At a high level, a FlexPod SM-BC solution consists of two FlexPod systems, located at two sites separated by some distance, connected, and paired together to provide a highly available, highly flexible, and highly reliable data center solution that can provide business continuity despite a site failure.

In addition to deploying two new FlexPod infrastructures to create a FlexPod SM-BC solution, the solution can also be implemented on two existing FlexPod infrastructures that are compatible with SM-BC or by adding a new FlexPod to peer with an existing FlexPod.

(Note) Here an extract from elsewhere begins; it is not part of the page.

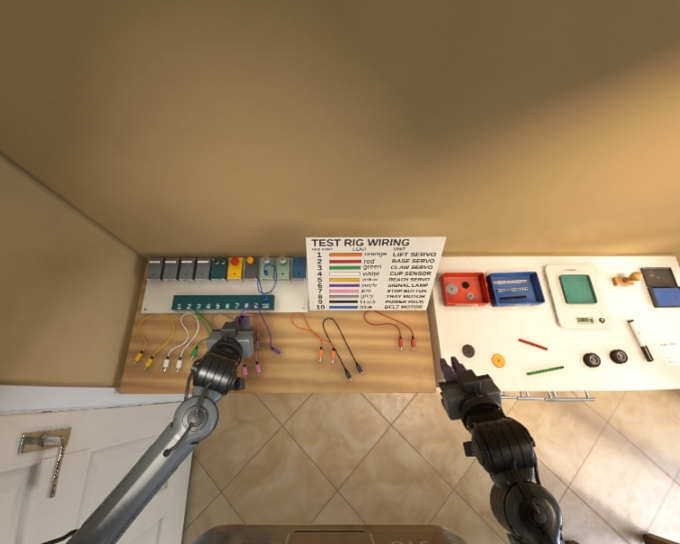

The two FlexPod systems in a FlexPod SM-BC solution do not need to be identical in configurations. However, the two ONTAP clusters need to be of the same storage families, either two AFF or two ASA systems, but not necessarily the same hardware model. The SM-BC solution does not support FAS systems.

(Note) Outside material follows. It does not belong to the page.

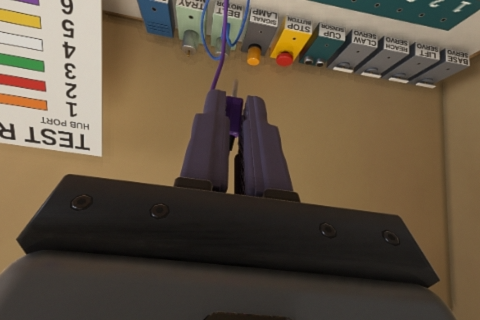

The two FlexPod sites require network connectivity which meets the solution bandwidth and quality-of-service requirements and has less than 10 milliseconds (10ms) round-trip latency between sites as required by the ONTAP SM-BC solution. For this FlexPod SM-BC solution validation, the two FlexPod sites are interconnected via extended layer-2 network in the same lab.

The NetApp ONTAP SM-BC solution provides synchronous replication between the two NetApp storage clusters for high availability and disaster recovery in a campus or metropolitan area. The ONTAP Mediator deployed at a third site monitors the solution and enables automated failover in case of a site disaster. The following figure provides a high-level view of the solution components.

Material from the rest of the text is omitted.